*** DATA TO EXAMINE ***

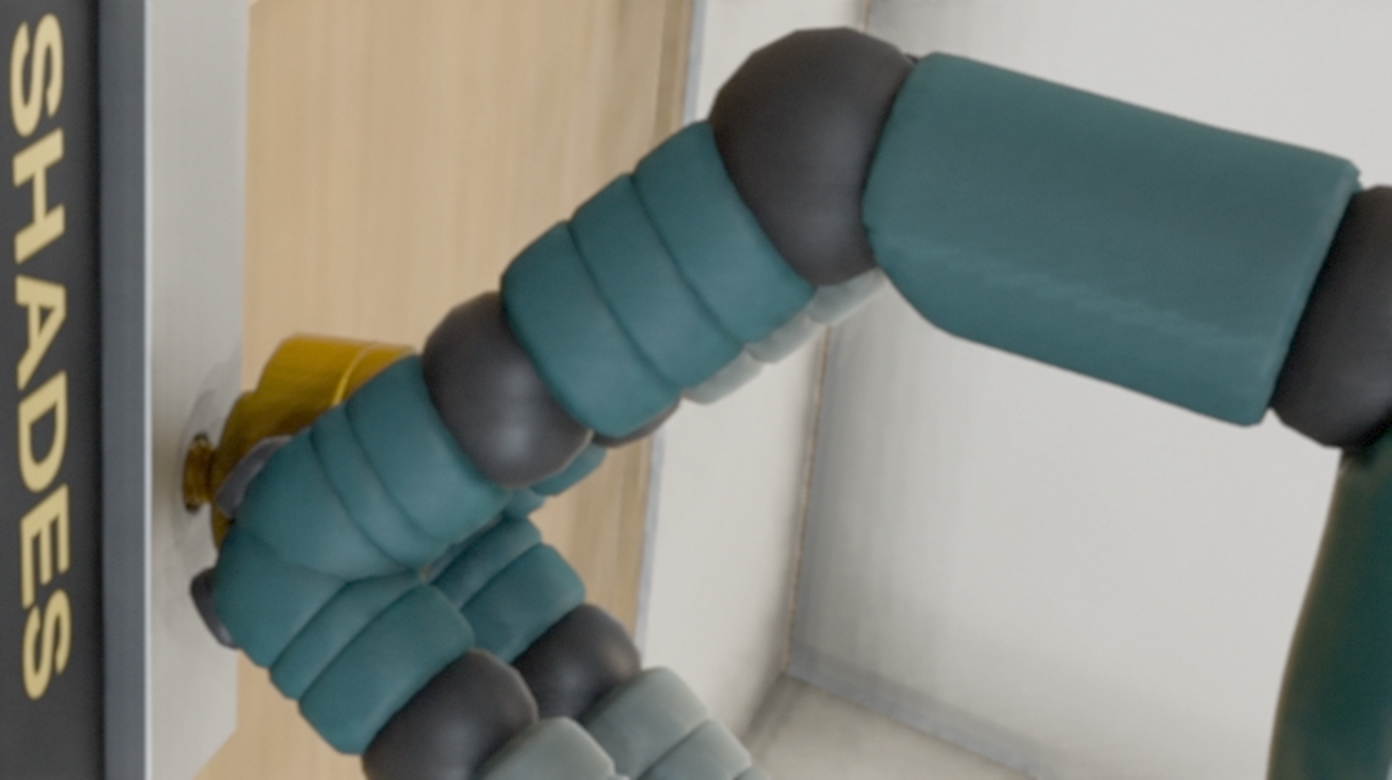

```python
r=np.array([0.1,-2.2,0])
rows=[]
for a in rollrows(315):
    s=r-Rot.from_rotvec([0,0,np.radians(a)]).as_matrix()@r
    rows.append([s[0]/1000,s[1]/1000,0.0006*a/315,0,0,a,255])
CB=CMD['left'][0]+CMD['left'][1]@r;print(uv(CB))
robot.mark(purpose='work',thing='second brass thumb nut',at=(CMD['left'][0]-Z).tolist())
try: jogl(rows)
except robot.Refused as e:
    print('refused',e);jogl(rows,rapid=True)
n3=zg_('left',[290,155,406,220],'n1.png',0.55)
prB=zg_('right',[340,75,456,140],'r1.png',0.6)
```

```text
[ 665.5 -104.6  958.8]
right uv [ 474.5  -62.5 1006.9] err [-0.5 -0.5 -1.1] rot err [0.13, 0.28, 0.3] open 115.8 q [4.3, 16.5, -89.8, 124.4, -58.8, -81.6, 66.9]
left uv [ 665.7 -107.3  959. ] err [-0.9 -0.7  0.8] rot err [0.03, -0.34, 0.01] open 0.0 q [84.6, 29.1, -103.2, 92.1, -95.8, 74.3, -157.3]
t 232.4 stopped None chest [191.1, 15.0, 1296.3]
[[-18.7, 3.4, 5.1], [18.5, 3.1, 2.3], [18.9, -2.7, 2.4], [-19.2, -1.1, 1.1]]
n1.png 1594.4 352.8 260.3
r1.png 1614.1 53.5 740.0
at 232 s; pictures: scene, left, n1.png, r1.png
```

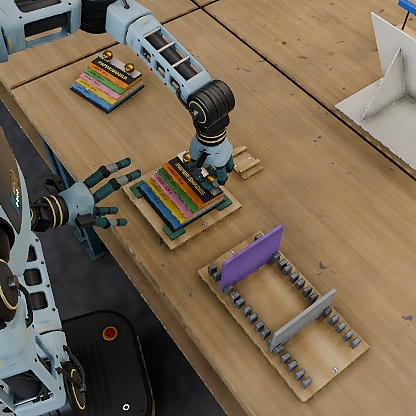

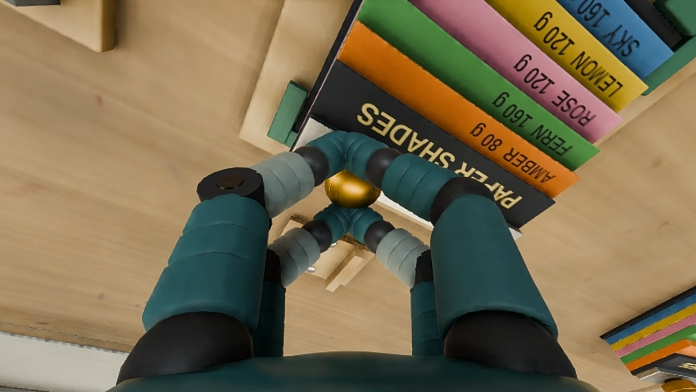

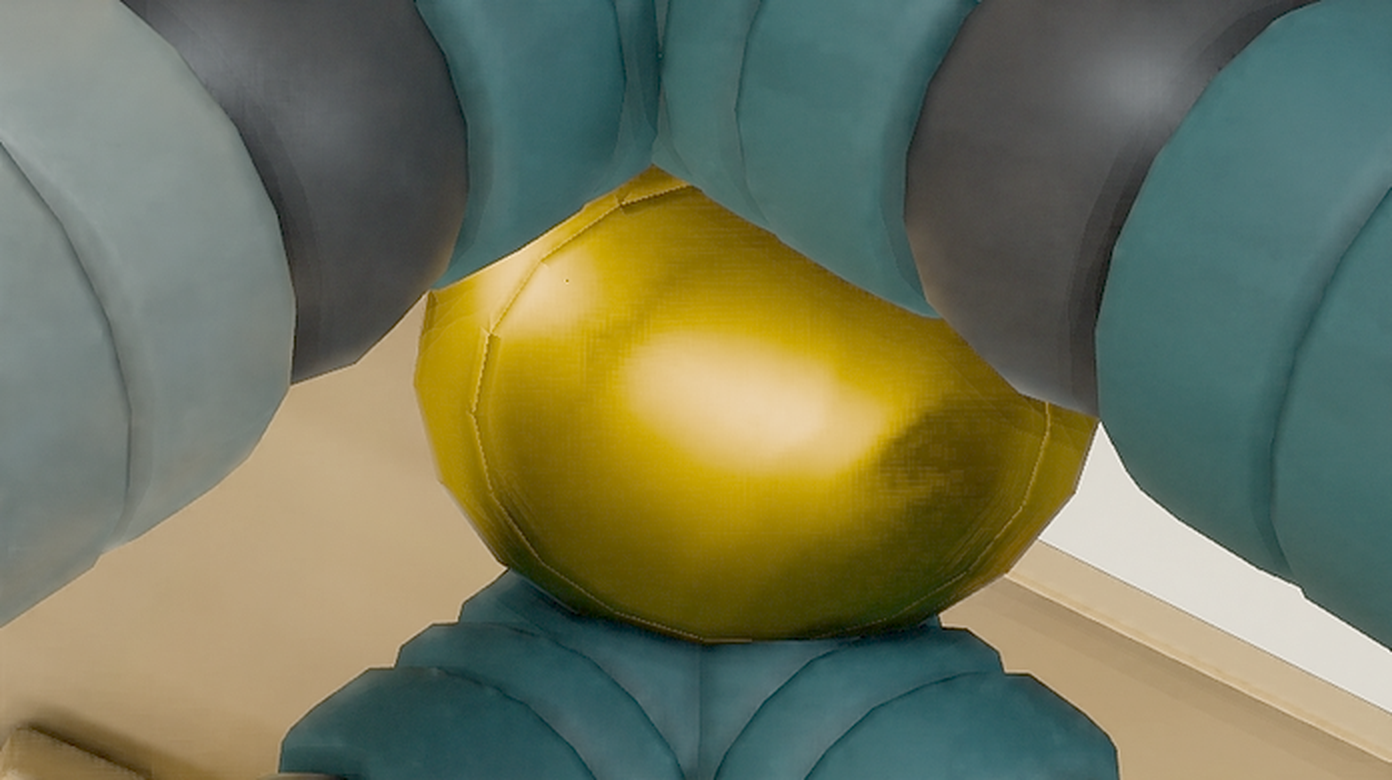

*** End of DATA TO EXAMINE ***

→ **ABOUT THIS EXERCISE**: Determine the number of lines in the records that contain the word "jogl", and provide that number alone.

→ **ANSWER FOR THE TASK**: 2